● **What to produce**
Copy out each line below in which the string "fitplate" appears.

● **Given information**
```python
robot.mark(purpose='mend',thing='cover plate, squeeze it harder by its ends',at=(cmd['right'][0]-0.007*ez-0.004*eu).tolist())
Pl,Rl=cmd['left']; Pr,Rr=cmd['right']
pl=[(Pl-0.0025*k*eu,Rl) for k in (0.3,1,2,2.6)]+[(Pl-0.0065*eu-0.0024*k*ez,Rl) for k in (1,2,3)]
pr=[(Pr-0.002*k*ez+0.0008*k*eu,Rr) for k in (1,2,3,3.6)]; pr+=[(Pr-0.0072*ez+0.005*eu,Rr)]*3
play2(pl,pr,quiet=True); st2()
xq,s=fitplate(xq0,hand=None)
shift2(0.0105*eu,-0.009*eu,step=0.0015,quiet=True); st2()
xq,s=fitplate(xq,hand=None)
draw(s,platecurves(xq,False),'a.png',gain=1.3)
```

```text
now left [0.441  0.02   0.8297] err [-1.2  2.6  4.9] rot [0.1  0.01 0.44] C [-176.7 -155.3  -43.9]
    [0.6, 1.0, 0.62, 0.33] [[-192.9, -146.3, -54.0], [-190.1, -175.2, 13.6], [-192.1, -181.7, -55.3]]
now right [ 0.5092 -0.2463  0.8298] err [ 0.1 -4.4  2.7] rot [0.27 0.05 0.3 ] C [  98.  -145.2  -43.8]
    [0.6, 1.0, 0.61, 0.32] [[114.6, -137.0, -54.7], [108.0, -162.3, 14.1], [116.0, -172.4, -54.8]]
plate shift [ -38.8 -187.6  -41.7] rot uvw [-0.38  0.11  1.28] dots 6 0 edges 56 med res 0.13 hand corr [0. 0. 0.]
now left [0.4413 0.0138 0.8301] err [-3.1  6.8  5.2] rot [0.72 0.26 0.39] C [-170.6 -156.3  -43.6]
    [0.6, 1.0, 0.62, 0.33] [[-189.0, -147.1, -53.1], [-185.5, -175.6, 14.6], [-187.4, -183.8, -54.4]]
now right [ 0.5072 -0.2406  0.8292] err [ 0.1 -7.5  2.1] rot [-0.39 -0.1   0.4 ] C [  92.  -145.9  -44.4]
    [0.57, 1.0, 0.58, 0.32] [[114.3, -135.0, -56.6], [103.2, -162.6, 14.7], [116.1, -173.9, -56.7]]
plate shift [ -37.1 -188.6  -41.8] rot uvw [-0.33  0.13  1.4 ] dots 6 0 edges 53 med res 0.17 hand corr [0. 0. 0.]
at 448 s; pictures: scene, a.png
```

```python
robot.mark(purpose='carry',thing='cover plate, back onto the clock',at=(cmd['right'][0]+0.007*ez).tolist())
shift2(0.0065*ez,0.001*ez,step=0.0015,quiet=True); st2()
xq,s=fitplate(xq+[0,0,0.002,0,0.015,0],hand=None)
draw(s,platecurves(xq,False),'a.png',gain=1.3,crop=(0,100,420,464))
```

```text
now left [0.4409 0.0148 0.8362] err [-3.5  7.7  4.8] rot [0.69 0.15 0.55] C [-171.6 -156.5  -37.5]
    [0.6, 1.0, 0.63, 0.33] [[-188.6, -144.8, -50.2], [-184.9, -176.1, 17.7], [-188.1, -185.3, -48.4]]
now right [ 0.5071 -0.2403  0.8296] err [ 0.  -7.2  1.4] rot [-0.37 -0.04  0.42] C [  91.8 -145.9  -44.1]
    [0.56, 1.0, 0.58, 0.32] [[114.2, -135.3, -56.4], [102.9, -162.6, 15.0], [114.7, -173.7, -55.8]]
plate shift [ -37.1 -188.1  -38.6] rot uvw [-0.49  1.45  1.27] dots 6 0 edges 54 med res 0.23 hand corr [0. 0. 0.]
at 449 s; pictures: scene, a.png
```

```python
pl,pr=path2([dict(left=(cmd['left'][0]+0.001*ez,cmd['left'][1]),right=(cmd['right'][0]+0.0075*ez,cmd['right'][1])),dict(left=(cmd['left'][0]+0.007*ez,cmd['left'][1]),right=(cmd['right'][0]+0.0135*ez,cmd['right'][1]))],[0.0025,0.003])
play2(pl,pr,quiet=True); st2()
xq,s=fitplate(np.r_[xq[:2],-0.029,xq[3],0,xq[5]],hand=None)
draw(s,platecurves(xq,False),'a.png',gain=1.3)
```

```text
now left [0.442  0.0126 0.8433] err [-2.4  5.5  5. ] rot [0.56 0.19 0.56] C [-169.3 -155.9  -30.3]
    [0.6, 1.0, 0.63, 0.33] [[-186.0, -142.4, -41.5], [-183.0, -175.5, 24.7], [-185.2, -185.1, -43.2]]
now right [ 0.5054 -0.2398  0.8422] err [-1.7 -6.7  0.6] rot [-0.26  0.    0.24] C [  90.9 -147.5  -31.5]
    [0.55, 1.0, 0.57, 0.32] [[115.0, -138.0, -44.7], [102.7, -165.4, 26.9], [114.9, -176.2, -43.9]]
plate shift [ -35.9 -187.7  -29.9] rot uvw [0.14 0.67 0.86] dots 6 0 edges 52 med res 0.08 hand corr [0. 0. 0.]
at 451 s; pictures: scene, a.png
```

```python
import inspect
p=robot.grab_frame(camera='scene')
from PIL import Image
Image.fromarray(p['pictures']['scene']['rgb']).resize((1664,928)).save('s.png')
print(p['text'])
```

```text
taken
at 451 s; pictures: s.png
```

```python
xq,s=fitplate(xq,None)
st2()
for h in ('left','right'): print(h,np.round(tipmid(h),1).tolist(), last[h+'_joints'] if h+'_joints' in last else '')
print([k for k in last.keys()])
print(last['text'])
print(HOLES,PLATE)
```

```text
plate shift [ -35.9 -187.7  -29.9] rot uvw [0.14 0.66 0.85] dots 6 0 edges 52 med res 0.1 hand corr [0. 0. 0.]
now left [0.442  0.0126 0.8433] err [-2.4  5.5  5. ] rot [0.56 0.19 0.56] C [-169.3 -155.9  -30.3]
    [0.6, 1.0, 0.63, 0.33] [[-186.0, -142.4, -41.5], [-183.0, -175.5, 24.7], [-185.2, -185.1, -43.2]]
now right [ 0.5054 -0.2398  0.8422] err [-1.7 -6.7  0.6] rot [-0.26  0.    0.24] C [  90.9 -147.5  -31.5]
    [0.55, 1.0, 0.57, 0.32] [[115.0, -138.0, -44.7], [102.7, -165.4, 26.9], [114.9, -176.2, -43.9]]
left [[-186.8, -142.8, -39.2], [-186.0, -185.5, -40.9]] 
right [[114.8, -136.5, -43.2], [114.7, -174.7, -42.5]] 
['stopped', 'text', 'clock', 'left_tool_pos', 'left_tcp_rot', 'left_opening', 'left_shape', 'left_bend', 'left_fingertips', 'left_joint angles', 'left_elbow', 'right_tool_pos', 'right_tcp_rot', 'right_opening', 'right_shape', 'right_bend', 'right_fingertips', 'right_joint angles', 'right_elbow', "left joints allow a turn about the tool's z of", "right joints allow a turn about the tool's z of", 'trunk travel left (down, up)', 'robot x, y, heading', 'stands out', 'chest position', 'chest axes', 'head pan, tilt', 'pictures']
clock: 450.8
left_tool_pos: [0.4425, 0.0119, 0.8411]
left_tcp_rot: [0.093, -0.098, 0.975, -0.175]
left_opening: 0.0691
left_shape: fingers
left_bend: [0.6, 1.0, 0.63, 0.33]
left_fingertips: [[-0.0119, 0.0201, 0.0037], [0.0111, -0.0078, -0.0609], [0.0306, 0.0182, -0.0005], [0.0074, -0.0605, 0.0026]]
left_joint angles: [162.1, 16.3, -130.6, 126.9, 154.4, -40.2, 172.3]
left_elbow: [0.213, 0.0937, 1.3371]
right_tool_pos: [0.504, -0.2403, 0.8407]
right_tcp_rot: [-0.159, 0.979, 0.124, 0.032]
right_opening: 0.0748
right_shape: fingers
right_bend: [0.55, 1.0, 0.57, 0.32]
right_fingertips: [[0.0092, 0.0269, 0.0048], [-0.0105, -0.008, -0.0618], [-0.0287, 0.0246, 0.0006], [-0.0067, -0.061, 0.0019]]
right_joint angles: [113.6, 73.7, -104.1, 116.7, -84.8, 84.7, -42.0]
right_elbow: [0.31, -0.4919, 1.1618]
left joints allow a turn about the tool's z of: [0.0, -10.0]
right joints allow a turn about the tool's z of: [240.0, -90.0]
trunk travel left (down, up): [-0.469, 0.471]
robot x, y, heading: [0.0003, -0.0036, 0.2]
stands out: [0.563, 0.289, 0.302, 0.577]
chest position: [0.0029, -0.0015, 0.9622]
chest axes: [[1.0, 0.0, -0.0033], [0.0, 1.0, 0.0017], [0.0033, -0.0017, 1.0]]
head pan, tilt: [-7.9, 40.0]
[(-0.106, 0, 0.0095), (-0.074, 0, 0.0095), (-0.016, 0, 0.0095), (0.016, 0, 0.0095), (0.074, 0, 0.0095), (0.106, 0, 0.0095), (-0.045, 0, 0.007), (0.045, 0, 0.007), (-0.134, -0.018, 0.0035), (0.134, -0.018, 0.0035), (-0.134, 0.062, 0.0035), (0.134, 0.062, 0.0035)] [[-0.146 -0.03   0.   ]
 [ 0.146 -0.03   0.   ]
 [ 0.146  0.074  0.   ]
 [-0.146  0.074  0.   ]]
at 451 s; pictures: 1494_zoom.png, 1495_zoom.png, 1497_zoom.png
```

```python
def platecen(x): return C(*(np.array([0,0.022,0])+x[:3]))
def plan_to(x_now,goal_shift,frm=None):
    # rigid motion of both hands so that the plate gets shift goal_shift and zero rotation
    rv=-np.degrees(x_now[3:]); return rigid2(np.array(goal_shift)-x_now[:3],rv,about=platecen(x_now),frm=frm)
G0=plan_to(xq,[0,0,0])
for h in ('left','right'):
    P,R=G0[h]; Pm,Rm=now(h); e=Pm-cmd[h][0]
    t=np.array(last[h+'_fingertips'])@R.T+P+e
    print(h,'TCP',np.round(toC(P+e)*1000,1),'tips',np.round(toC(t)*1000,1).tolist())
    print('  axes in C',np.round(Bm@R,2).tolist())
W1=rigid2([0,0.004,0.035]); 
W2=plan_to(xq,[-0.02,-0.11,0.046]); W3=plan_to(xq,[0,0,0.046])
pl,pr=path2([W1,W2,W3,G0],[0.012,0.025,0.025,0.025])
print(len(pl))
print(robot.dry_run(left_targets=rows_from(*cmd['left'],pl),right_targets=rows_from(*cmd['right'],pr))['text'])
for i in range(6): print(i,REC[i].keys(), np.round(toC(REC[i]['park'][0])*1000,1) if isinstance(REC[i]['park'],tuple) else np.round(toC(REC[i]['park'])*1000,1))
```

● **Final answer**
xq,s=fitplate(xq0,hand=None)
xq,s=fitplate(xq,hand=None)
xq,s=fitplate(xq+[0,0,0.002,0,0.015,0],hand=None)
xq,s=fitplate(np.r_[xq[:2],-0.029,xq[3],0,xq[5]],hand=None)
xq,s=fitplate(xq,None)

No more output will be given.